Expert-Path Advice Strategies
The expert-path advisor was designed to offer specific information that the student may not
discover on her own. It makes the assumption that a correspondence can be found between statements in a
student’s evidence map and those in a pre-stored expert’s evidence map. The path advisor searches the
latter expert graph to find paths between units that students have linked in their evidence maps, and
selects other units found along those paths that are brought to the students’ attention. Our claim is that this
enables us to point out information that is relevant at a given point in the inquiry process without needing
to pay the cost of a more complete semantic model of that information, such as would be necessary in
traditional knowledge-based educational software. The only costs incurred are in the construction of the
expert graph consisting of semantic units that are also available to the student, and the additional
mechanisms needed to identify the correspondence between statements in the student and expert
diagrams.
Constructing and Using Expert “Snippets”.
A teacher or domain expert first authors HTML-based reference pages to be used by the students.
Each page consists of one or more semantic units, which we call snippets. A snippet is a short text
describing a hypothesis or an empirical finding, such as a field observation or the results of an
experiment. Reference buttons – the icons in the HTML page on the right of Figure 9 – are then attached
to each snippet. These buttons invoke Java code that presents a dialog by which users can send statements
containing references to the snippets into BELVEDERE. An example dialog is shown in the left of Figure 9.
The dialog requires users to summarize snippets in their own words.
12 Dr. Jack Donahue, and graduate students John Dembosky and Brian Peer.

Running Head: Representational and Advisory Guidance for Scientific Inquiry
Suthers et al. - 12
(INSERT FIGURE 9 ABOUT HERE)
The lower box in Figure 9 shows the data statement that would be created by this dialog. As
shown, the user’s wording is displayed in the diagram. The link icon in the upper right corner of the data
shape indicates that it has a URL reference to a source page. One can reload this page in the web browser
by clicking on the link icon.
After authoring the snippet-annotated reference pages, teachers or domain experts can then
construct an expert evidence map in BELVEDERE by using the buttons to send in references and
connecting them with links. This map is converted and stored as an expert graph.
Then, during student sessions, students can use the reference buttons to send references to
snippets into their diagrams, where they may express evidential relationships between the snippets. (Thus,
reference buttons are the mechanism by which we obtain a correspondence between statements in users’
evidence maps and those in an expert graph.) The expert-path advisor will then compare consistency
relations in the student’s evidence map with paths of consistency relations between the same statements in
the expert graph. Mismatches in the polarity of these paths and/or the presence of extra information on the
expert’s paths are be used to provide advice, as described below. Advice on the expert's path provides a
consistency check on the way students are using evidence.

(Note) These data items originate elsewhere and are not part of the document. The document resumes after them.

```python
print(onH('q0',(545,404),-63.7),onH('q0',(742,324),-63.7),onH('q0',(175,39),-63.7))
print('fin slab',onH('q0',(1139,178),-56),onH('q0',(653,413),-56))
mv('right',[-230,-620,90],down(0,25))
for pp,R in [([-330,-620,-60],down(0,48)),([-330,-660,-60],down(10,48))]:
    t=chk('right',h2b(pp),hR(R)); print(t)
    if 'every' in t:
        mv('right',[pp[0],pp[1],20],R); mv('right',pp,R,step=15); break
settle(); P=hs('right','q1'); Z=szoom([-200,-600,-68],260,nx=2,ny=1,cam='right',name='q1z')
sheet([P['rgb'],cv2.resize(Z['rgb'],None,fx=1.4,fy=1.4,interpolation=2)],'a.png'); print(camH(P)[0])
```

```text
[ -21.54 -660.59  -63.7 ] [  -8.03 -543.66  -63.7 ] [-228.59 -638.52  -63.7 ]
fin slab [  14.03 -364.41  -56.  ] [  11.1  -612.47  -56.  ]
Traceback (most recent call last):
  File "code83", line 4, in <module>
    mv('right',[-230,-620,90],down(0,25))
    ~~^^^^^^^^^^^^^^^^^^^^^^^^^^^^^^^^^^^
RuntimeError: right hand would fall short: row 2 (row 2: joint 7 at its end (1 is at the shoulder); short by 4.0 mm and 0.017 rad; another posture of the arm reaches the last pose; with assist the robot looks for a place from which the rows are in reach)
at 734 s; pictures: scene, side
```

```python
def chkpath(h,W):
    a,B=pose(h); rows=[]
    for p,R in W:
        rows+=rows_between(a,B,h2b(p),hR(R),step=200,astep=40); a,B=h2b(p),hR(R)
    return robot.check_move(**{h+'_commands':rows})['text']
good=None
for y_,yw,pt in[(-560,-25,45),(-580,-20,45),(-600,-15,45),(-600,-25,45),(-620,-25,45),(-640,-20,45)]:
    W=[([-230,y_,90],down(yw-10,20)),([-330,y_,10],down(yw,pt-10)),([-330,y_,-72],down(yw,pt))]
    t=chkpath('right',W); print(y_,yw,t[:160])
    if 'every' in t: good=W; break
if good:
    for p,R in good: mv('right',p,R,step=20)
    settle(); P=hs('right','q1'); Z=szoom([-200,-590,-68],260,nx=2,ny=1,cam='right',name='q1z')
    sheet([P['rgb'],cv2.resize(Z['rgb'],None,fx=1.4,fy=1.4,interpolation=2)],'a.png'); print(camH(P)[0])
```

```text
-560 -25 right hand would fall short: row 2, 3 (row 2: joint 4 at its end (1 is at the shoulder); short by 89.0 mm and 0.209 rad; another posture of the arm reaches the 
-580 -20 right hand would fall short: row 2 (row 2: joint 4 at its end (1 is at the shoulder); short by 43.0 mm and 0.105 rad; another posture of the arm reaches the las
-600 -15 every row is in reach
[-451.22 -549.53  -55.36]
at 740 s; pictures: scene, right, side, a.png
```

Computing Expert-Path Advice.
The BELVEDERE 2.0 expert-path advisor was implemented in Lisp (along with one version of the
evidence pattern advisor). One server-based advisor process serves multiple clients. Expert diagrams are
read from the Postgres server into a Loom knowledge base and instantiated as Loom objects. During a
session the expert diagram is read-only and not visible to the students. Each time a change occurs in a
student diagram, the expert advisor notes the change, and the Loom knowledge base is updated with the
new information.
As students construct an evidence map, they may include references to expert snippets. The
expert-path advisor is utilized only when a student assigns a relationship between two of these references
with a for, against, or and link. The expert-path advisor has no advice on statements that did not reference
snippets, but can work with diagrams containing such statements. The evidence-pattern advisor can
respond to such non-snippets.
(INSERT FIGURE 10 ABOUT HERE)
After an initial experimental implementation using a marker-passing algorithm in BELVEDERE 1.0
(Paolucci et al., 1996), the expert advisor was implemented with an A* best-first heuristic search
(Nilsson, 1980) in BELVEDERE 2.0 (Toth et al., 1997). The search finds an optimal path from the start
node to the goal node in the expert diagram according to the following cost heuristics. (The start and goal
statements in the student diagram must be snippets and must also exist in the expert diagram.)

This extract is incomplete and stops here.